Publishers Weekly Talks with Whitley Strieber
June 25, 2001

by Jeff Zaleski

PW: The Last Vampire is your first novel in nearly a decade. Why have you returned to fiction?

WHITLEY STRIEBER: I started out as a writer of fiction, and I think of myself as a fiction writer. I'm 55, and I'm ready to return to this exploration.

PW: By “exploration,” you imply you're doing something through your fiction that you're not able to do through your nonfiction books. What is that something?

Mr. STRIEBER: The interesting thing about fiction from a writer's standpoint is that the characters come to life within you. And yet who are they and where are they? They seem to have as much or more vitality and complexity as the people around you. To me, story is very much secondary to character, and I'm fascinated with creating characters that are at the extreme, like Miriam Blaylock [the vampire protagonist of The Last Vampire]. In a sense, the whole Communion experience [Strieber's encounter with the Visitors - aliens? - detailed in several of his bestselling books, beginning with Communion] is about having such characters emerge into what seems to me to be the real world.

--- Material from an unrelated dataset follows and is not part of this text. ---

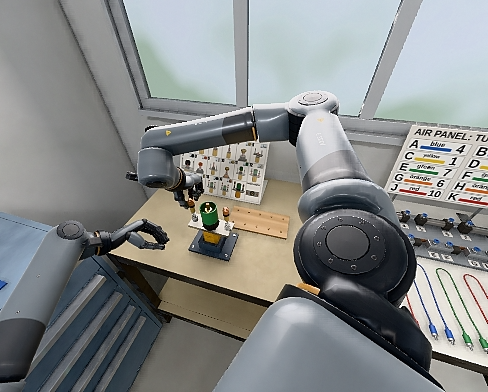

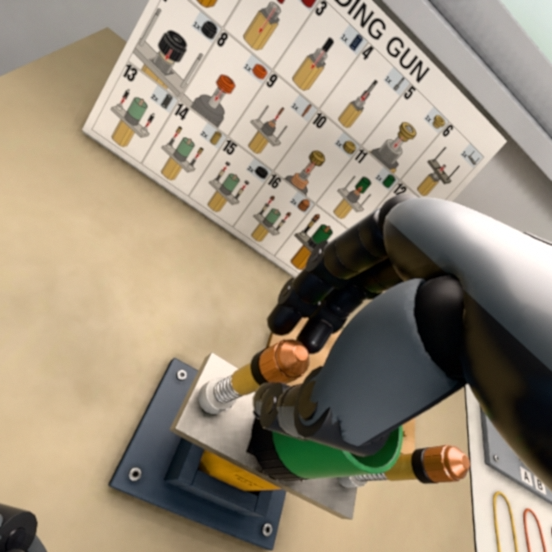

Now I'm going to address it indirectly by evolving characters that are just as strange but are part of the context of our own mythology, like vampires.

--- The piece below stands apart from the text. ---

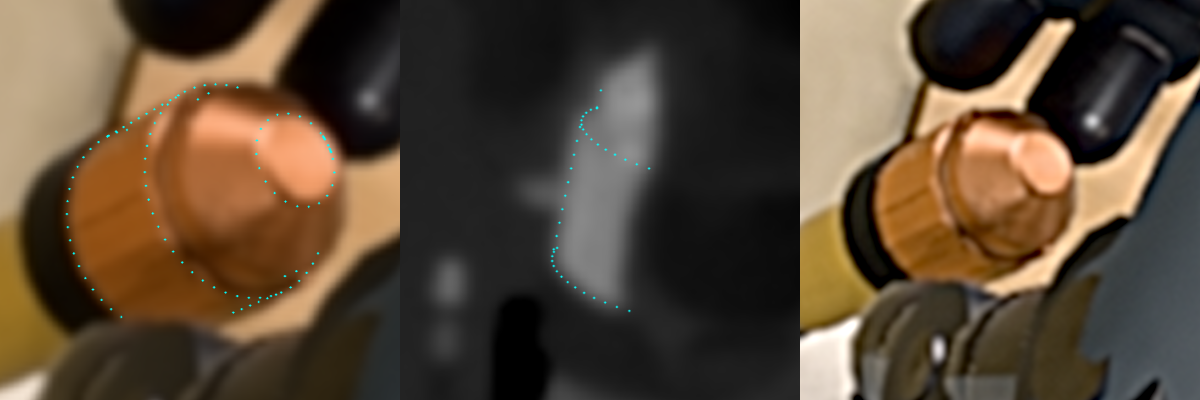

PW: The Last Vampire is a work of literature, but it's also a horror novel. When its predecessor, The Hunger, came out in 1980, the horror genre was in a very different state than now - it was just beginning to pick up speed, and it became immensely popular, but then its popularity faded.

Mr. STRIEBER: I'm not so sure that horror should be dismissed as something less than literature. I think that the characters in this book, especially Miriam, demand to be addressed with the same kind of care and intelligence that you would address a character of what's called a “mainstream” novel. I think that the fractioning of fiction into different genres by publishers in order to market it has created artificial separations. The truth is, everything ultimately comes down to the relationship between the reader and the writer and the characters. Does or does not a character address moral being in a universal and important way? If it does, then it's literature.

PW: The Last Vampire has been sold to the movies [1]. Who would you like to see play Miriam this time around? Who can you find who's as beautiful as Catherine Deneuve?

Mr. STRIEBER: I've thought of the Chinese actress, Gong Li. She was in Shanghai Triad and Raise the Red Lantern.

PW: You've been publishing for a long time. What do you think of the state of publishing today?

Mr. STRIEBER: I'm very worried about it. I think that the community of publishers has dwindled in numbers, and it is a disaster for the culture. Publishing was never a business that was designed to produce ever greater profits every year - until it became attached to big conglomerates where a person's success is defined by their contribution to the bottom line. Publishing was a business that reliably produced a 6% to 10% profit every year and every once in a while a big fat profit when you got a bestseller. But now, when a publishing company is part of a bigger organization with many different irons in the fire, what they look at is how much profit did a given unit produce each year - and that always has to be more, or the company sees the publishing organization as a failure. So there's tremendous pressure on editors to go for the blockbuster.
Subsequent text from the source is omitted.